Graph Theory and Combinatorics Seminar
- Sponsor
- Department of Mathematics
- Speaker
- Abhishek Methuku
- Contact
- Abhishek Dhawan
- adhawan2@illinois.edu
- Views
- 3
- Originating Calendar
- Mathematics Seminar Series: Combinatorics
Speaker: Abhishek Methuku (UIUC)
Title: Turán problems for ordered graphs and 0-1 matrices
Abstract: A zero–one matrix M is said to contain another zero–one matrix A if we can delete some rows and columns of M and change some 1-entries to 0-entries so that the resulting matrix is A. The extremal number of A, denoted ex(n, A), is the maximum number of 1-entries an n×n zero–one matrix can have without containing A. The systematic study of this function for various patterns A goes back to work of Füredi and Hajnal (1992), and the area has many connections to other parts of mathematics and to theoretical computer science.
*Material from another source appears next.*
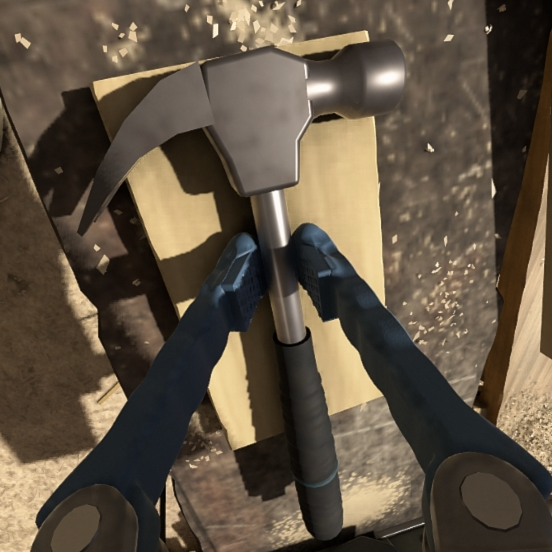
For instance, one notable application is the celebrated proof of the Stanley–Wilf conjecture by Marcus and Tardos.
Much of the existing literature focuses on acyclic patterns, but comparatively little is known in the general case, when A need not be acyclic. In this talk, I will discuss several proof ideas that yield new results in this direction, including various results on Turán numbers of ordered cycles and an asymptotically tight general theorem showing that if A has at most t ones in every row, then ex(n, A) ≤ n^(2 − 1/t + o(1)), generalizing a celebrated result of Füredi and of Alon–Krivelevich–Sudakov on the (unordered) extremal number of bipartite graphs with maximum degree t in one part.
I will also survey several open problems in the area and discuss possible directions for future research. This talk is based on several joint works.